For just a few minutes I wonder if the measure of a life is what we do or what we leave behind? Is it how we treat people on our way through? Maybe the old Methodists were right and that God's blessing was displayed in how much gold we amassed during our four score and ten that faith was more important than good works.

Mom was old fashioned. When she married she put aside her career ambitions, despite being well known in Calgary for her radio work, musical comedy and theatre performances. This was how things were done then and, though she made it clear on many occasions just how unfair she felt that system to be, she accepted it as the role of women in the world.

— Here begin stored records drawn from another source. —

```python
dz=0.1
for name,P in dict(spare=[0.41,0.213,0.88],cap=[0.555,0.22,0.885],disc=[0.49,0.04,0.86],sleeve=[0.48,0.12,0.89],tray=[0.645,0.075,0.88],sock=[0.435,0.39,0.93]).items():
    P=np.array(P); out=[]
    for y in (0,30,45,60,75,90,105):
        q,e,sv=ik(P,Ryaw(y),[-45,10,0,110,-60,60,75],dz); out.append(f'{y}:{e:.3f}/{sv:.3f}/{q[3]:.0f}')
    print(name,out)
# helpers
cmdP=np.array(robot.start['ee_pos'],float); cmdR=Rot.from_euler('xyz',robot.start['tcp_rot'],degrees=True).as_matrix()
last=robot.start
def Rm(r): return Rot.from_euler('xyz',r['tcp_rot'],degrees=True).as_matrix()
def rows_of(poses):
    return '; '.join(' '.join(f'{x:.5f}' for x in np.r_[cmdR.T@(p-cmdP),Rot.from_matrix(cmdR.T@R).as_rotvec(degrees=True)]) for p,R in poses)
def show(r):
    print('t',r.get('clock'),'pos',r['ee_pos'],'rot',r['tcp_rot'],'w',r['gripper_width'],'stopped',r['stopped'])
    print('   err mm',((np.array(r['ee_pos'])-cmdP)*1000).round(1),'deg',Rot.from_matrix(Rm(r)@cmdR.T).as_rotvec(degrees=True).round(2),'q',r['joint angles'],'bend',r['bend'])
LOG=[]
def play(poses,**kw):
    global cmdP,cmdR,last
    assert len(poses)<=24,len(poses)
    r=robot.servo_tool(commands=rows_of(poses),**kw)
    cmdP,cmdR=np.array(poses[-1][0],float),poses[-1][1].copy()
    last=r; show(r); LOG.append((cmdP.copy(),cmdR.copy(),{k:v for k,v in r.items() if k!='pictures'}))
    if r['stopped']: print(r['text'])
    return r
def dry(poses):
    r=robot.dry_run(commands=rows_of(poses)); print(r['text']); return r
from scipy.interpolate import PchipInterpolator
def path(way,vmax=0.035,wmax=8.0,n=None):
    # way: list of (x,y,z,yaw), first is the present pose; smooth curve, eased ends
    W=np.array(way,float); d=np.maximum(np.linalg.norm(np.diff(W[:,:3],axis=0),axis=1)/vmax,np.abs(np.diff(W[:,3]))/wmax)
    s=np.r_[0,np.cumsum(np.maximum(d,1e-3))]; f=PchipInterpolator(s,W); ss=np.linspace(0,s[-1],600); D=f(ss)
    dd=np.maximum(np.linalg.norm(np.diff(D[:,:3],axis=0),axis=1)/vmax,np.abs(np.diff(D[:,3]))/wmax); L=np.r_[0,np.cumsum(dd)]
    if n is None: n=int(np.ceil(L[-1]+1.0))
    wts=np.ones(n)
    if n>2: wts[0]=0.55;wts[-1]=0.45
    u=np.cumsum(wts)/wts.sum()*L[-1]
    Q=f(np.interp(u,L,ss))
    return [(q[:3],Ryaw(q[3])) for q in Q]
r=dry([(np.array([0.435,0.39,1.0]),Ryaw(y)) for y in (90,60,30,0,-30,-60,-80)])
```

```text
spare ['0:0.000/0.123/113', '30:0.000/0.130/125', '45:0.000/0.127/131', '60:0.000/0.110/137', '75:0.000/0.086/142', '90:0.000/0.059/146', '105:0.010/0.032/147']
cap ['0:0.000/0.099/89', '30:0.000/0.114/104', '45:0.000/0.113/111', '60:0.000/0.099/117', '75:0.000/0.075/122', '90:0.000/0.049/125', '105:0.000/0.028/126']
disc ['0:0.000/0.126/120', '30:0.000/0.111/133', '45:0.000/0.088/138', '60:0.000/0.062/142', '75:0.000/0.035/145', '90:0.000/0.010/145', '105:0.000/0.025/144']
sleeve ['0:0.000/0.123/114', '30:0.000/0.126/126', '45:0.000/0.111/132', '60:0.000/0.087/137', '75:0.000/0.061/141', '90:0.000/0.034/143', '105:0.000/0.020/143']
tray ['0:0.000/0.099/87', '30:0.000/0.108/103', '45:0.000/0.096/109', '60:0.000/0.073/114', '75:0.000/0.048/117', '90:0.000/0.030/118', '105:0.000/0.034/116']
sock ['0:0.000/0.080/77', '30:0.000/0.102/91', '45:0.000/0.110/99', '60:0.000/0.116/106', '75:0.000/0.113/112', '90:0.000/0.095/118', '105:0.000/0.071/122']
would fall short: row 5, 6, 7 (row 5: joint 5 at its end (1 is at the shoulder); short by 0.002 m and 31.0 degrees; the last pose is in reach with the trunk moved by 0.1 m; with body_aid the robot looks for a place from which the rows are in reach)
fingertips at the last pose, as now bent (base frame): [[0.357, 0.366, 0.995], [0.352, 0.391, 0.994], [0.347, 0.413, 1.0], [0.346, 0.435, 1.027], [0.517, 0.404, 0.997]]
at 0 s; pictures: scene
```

She worked at being a mother and housewife as hard as she could and made jokes about her failings in that field. In these later years I've learned her dark moments weren't from from resentment but depression. And how much she must have struggled to keep the black dog from her family.

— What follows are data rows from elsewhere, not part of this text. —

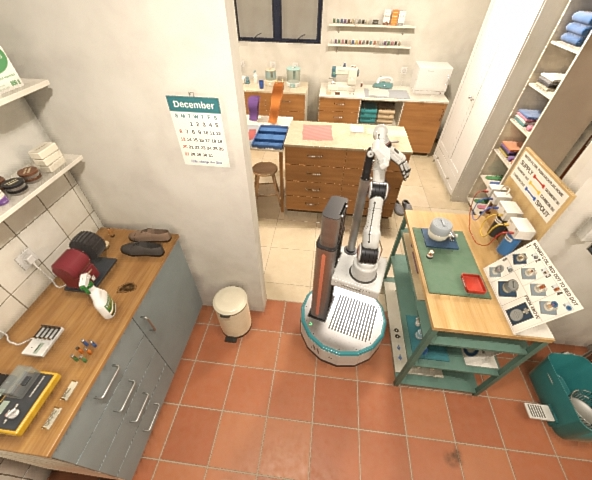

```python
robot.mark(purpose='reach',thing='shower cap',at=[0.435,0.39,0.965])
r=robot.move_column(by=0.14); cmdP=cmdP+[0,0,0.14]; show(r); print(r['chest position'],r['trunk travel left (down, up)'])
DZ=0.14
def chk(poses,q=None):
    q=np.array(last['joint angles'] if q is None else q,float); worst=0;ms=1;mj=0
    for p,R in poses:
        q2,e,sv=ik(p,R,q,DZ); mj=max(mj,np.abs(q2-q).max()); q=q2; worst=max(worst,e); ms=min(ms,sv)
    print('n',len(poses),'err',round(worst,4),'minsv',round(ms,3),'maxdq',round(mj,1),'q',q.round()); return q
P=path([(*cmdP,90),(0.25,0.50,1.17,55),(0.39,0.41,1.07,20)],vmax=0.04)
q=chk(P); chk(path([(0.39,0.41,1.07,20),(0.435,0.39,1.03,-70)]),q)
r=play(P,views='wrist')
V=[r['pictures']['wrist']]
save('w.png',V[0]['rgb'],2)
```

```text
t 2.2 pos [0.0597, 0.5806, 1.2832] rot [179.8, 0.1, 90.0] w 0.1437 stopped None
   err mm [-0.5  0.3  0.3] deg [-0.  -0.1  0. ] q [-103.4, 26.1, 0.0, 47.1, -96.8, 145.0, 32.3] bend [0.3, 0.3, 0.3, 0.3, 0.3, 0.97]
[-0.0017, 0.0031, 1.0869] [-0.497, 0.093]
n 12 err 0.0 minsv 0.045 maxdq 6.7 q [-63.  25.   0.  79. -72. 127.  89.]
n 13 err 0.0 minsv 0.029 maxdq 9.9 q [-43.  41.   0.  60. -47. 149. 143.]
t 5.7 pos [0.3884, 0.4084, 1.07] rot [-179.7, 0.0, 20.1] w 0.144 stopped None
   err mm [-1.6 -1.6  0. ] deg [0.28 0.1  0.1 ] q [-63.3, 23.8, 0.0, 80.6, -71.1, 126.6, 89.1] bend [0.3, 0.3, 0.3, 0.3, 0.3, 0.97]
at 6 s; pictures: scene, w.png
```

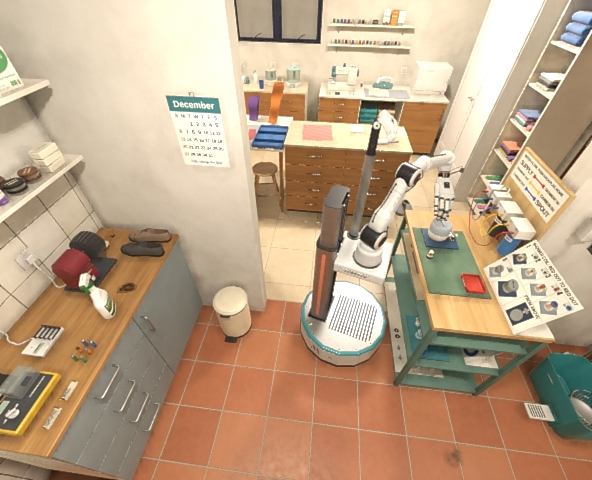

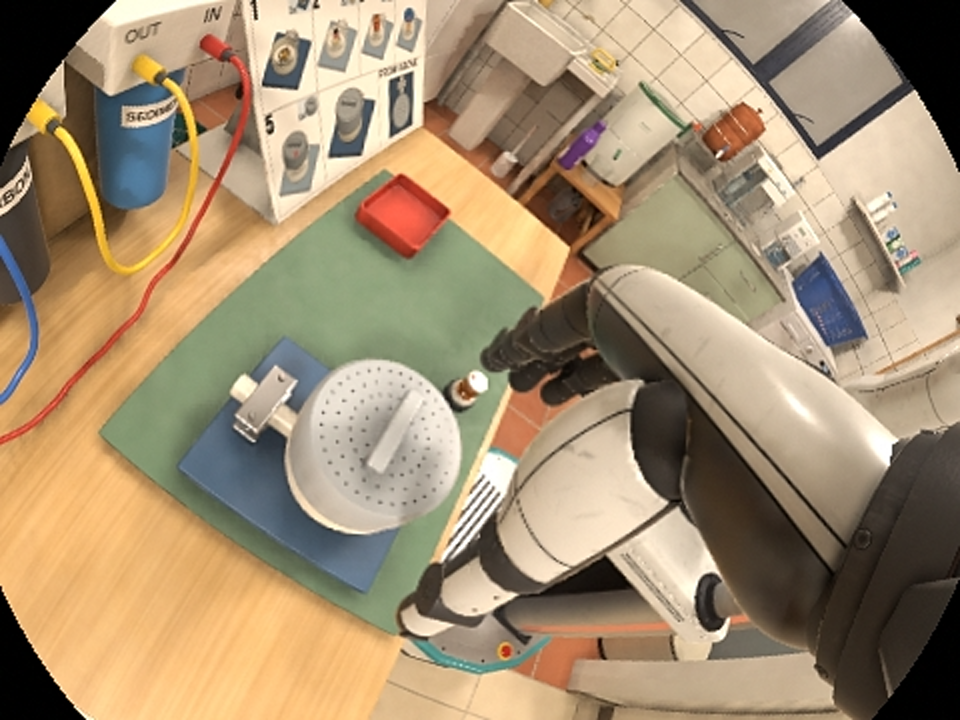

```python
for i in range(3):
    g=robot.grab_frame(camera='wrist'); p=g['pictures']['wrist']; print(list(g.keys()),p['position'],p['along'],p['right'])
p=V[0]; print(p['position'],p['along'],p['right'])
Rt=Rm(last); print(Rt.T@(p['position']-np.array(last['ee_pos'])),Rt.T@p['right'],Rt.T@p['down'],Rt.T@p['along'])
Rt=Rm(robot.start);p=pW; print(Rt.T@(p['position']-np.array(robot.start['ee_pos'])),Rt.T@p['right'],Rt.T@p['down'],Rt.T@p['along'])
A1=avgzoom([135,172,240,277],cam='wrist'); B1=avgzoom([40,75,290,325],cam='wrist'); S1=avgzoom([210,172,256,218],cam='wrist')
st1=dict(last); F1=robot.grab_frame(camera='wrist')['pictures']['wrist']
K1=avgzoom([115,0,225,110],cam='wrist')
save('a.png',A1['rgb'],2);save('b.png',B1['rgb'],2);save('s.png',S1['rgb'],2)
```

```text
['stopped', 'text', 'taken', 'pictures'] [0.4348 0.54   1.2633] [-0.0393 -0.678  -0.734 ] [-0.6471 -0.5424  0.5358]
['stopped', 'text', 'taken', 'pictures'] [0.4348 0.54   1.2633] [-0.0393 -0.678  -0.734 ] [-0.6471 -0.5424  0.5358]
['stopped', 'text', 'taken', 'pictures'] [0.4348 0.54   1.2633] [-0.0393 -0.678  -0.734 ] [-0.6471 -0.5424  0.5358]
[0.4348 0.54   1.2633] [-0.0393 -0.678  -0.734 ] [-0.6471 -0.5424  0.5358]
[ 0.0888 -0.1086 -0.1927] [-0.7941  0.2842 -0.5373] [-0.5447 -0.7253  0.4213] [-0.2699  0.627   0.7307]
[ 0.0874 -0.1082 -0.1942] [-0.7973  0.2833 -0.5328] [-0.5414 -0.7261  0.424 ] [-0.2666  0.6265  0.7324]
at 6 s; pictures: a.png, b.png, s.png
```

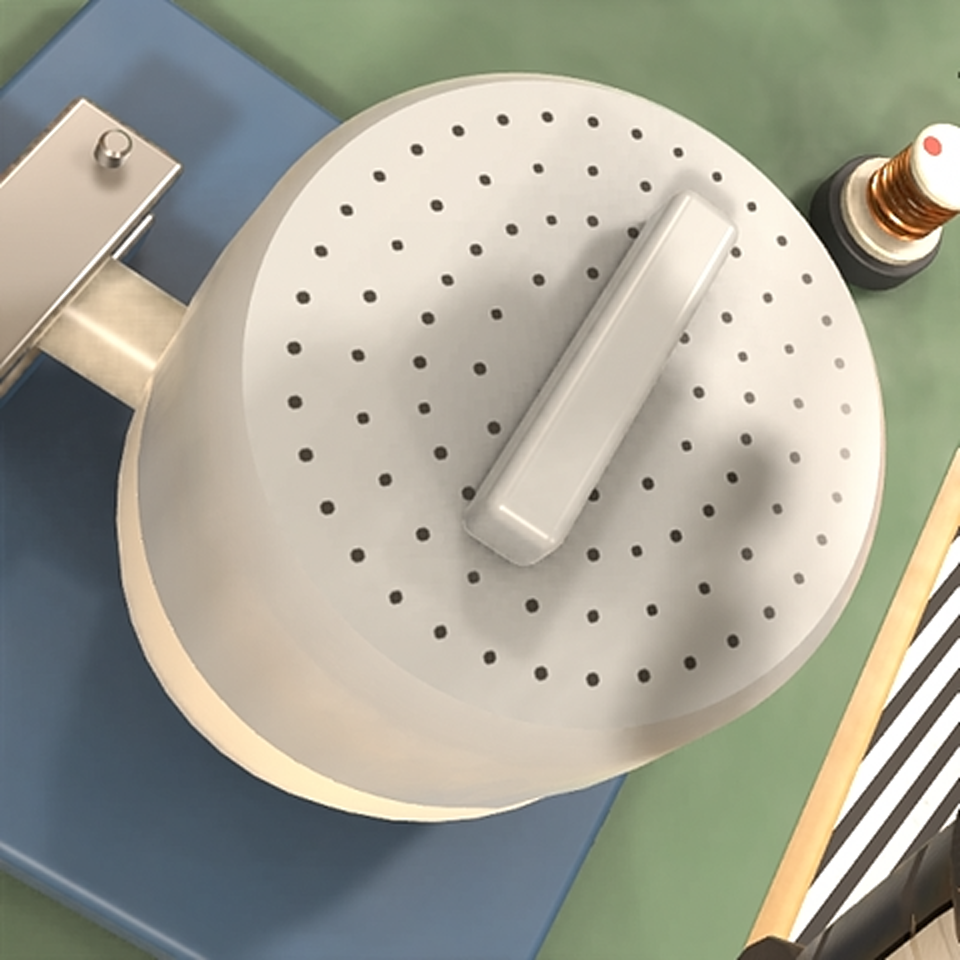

Dad was a teacher, an actor and well known around the city. He was always in plays, directing or advising others and every so often I'd sink into my desk as dad would appear in a lab coat in some educational film being shown in the classroom. When he died, suddenly, two years ago, there were articles in the newspaper, a tribute on the local CBC television evening news program. For his funeral the church was full, there were three priests saying the mass (two monsigneurs and the resident priest from St. Joseph's High School). There was even a police escort out to the cemetery to keep traffic under control.

Mom was a mom. She took care of us to the best of her ability. She volunteered with the CWL and every so often, appeared on stage at the amateur theatre company Walterdale she, dad and a few other friends established back in the '50's. There were a few pews filled at her funeral and the parish priest who'd never met mom, celebrated the mass because it was his church, his duty.

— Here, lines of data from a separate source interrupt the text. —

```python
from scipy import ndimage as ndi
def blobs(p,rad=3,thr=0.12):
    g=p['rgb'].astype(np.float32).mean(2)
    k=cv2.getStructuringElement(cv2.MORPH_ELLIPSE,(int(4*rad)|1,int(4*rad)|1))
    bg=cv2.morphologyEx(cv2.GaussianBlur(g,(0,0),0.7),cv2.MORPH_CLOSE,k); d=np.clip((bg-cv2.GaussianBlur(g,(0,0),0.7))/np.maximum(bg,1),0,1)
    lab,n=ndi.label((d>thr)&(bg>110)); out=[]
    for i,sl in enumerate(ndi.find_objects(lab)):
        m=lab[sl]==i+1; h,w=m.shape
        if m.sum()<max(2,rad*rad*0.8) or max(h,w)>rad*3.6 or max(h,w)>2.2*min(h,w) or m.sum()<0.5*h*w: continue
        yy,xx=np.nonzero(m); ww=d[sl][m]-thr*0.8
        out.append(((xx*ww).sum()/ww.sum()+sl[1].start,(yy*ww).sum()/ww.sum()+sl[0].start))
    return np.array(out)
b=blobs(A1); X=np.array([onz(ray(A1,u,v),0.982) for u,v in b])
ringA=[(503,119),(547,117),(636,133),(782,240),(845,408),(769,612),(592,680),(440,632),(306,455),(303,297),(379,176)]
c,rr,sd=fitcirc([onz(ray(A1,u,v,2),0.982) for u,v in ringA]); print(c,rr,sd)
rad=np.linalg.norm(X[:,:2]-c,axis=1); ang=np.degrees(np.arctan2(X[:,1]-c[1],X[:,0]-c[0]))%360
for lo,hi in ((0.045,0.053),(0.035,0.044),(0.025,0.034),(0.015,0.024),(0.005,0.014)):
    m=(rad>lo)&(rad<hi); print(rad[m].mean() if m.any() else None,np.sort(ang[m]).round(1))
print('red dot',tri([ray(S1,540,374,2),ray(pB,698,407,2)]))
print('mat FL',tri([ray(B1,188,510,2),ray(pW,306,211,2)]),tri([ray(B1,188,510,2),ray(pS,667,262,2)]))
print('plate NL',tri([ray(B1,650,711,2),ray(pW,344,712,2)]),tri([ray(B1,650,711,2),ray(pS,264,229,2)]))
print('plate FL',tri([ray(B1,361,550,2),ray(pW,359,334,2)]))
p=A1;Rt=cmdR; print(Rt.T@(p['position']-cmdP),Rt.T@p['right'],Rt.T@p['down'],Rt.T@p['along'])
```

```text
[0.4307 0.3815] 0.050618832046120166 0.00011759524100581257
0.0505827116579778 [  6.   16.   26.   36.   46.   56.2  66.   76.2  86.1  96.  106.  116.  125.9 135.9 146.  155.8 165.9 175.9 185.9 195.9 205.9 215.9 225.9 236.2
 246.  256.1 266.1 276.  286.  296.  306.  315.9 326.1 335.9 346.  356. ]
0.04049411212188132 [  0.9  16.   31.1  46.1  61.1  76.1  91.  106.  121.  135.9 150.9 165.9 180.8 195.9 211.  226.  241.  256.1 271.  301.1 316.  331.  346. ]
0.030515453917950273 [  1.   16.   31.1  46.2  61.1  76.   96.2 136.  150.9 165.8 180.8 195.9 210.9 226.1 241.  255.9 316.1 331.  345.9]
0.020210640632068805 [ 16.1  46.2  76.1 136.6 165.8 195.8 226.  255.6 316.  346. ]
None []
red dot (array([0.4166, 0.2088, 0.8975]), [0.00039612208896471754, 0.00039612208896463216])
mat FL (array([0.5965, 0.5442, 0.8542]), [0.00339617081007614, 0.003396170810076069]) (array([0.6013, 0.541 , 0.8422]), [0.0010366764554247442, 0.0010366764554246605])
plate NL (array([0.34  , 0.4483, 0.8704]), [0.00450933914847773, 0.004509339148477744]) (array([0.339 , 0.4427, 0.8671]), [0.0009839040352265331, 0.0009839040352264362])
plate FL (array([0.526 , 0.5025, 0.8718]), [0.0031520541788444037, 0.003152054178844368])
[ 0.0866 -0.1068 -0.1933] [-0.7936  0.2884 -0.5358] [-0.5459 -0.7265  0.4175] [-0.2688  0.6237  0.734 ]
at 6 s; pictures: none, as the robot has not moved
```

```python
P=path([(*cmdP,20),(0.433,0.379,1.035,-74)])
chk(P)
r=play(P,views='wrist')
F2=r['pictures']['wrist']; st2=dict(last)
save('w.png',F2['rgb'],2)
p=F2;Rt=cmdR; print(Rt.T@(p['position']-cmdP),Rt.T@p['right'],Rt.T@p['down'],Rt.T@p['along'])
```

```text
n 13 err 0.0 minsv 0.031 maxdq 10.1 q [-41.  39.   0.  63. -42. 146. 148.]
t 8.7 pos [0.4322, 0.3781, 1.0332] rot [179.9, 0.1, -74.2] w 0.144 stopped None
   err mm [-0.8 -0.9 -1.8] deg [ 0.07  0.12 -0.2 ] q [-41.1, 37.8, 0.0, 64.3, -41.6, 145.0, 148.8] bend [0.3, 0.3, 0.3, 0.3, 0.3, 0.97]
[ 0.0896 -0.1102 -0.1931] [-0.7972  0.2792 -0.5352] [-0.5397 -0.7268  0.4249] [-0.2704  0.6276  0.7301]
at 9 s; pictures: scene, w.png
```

But philosophy and rhetoric will have to wait; I'll come back to the question of how to measure the worth of a person another time. The schedule of the day still has to be followed, the needs of the family tended to and there isn't time to walk by the water, tossing pebbles into the waves, gazing pensively into the misty distance. I have to get on with the day; make the bed, get the kids up and get myself dressed for work.

Sunday, March 2, 2008

Some parts of growing up really suck

It's not such a good day today. It seemed to go just fine this morning and then by mid-afternoon I couldn't do anything right. Went curling - the mixed group, mostly younger than me, not the widows and orphans old lady afternoon league - and couldn't make anything work. In fact, it doesn't go too far to say the other team didn't win so much as I lost it for my team. No, really. There were a couple of times when we had rocks in the house and looked like it was going in our favour and I knocked 'em all out. When it keeps coming down to keeping the opposition from scoring too many points rather than protecting your own, ya just can't win. And we didn't.

It wasn't until I got home and realized tomorrow is the 4th anniversary of my mother's death. This sort of thing doesn't ever really leave you. The hardest part is it is a physical memory as well as an emotional one. It's going to be a long day tomorrow. Maybe a bubble tea in the morning with my daughter will help. At least I'll get a bubble tea out of the deal, even if I don't feel any better.